Re: The Mind Benders - What Jack Sparks actually said
It seems obvious that Nell and Paul are simply speaking from different experiences. For those who actually chose to follow Witness Lee over God, repenting seems to be the appropriate and necessary response.
For those like me who did NOT choose to follow Witness Lee over God, but instead were plunged from birth into an insular, closed-door garlic room, my own experience lines more up with what Paul is describing, and for me to think I had to take Nell or Ohio's advice of repenting for "following Lee" would make me feel like God has joined in cahoots with the abusive leaders and that God Himself is making me grovel for..........someone ELSE choosing to raise me in this environment and someone ELSE threatening God's wrath, leprosy, cancer, or death against me if I dared express an opinion, hurt, or desire to leave. None of those are things I should be repenting of any more than any other child who is born into any other abusive system.

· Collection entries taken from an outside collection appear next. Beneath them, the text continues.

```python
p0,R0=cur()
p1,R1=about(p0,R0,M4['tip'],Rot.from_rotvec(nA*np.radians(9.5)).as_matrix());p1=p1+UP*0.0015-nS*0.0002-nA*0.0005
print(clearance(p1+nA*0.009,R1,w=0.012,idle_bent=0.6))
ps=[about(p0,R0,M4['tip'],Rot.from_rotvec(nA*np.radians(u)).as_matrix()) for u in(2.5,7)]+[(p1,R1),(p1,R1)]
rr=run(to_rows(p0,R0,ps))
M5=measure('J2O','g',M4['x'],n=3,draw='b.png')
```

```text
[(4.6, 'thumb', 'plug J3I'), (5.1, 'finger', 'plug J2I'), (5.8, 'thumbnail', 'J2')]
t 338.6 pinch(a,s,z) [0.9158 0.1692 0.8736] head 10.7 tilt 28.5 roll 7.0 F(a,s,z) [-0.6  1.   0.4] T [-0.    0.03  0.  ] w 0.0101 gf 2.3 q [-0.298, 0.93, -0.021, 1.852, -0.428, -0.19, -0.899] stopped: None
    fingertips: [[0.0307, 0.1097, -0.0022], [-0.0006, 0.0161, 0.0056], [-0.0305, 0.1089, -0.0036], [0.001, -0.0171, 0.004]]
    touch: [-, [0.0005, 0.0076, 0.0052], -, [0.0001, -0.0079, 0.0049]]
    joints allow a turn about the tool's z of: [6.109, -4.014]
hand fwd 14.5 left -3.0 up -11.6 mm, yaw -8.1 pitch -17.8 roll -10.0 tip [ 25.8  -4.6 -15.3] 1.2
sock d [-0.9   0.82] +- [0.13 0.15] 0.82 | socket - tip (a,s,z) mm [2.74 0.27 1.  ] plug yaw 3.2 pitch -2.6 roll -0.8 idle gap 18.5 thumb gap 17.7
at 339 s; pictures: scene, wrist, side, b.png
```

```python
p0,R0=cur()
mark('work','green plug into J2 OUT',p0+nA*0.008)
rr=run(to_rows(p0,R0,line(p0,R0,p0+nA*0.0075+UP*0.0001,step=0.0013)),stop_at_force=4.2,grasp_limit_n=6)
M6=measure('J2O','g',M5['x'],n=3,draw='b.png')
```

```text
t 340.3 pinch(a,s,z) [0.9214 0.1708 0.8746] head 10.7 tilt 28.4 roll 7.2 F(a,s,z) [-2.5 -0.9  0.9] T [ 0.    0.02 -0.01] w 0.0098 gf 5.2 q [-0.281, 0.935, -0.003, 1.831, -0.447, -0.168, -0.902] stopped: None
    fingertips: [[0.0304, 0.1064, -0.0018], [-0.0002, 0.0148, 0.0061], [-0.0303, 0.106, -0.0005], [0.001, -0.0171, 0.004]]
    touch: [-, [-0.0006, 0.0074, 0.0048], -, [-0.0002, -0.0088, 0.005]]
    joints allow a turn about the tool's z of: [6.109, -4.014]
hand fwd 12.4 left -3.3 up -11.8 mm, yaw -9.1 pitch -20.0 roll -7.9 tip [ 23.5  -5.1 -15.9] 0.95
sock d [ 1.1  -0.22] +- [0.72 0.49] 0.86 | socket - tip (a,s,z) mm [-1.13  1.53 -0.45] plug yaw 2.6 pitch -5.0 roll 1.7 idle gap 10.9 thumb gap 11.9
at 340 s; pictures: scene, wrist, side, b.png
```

Thinking a "simplicity of faith" is some kind of answer does absolutely nothing to help the years-long battle of sorting out what, if anything, from my entire life was TRUE or if it all was a lie. It does nothing to help me trust people again. It does nothing to stabilize the shattered foundation of my life. I know it's a nice thought that simply trusting makes it all okay, but the reality is, God isn't there every step of the way making sure there is ointment on every throbbing wound. The aftermath of this kind of thing is real and God, for whatever reason, doesn't keep us from suffering in it as we heal over the long-term. There is no immediate simplicity to the faith when your entire faith is under revision because you are pickled by a system of faith-error. There is no immediate simple way to trust God when you are battling daily with trying to sort out all the lies you were told about that God. How can I repent to God that I didn't somehow magically "know" who He "really" was, when the entirety of my surroundings told me otherwise, and when "God's deputy authorities who you must submit to regardless of right or wrong" utterly maligned any other group whose message of a loving God might have made its way to my ears? It's ludicrous.....for people who did not choose this but were forced into it by birth.
I for one always felt uncomfortable with the "out-of-mind group calling sessions" where the Lord's name was just cheer bait and I simply could not participate, but had to fake it with outward actions like fist-pumping and lip-moving while others were screaming out and clearly out of their mind. I for one literally NEVER got anything out of Witness Lee's material and had to MAKE UP MY ENJOYMENT literally every single time a serving one made me tell them what I enjoyed the second after reading another boring excerpt. I for one grew up with a God who smacked me down at every turn for any little thing I was normally, humanly, non-sinfully interested in. Literally the first time I heard God might not be that way, but might be a God whose face was turned towards me, was when I was well, well into adulthood. Like not 24 years old, but much further on into adulthood. It was blindingly new information. Shook me for days that God might not hate me. What am I repenting for?
But for those who can remember points where they chose Lee over their conscience, or where they chose the ministry over the Bible, or where they blamed victims and supported perpetrators, or where they shoved God's voice aside and took in the co-workers' voices......repenting sounds appropriate and is good advice. This is a very situational thing and both Nell and Ohio and Paul's advice and wisdom is appropriate.....per the situation.
And I'm sure there are even others who have different experiences from the two types described here. Some other response/healing/journey is the appropriate thing for them too.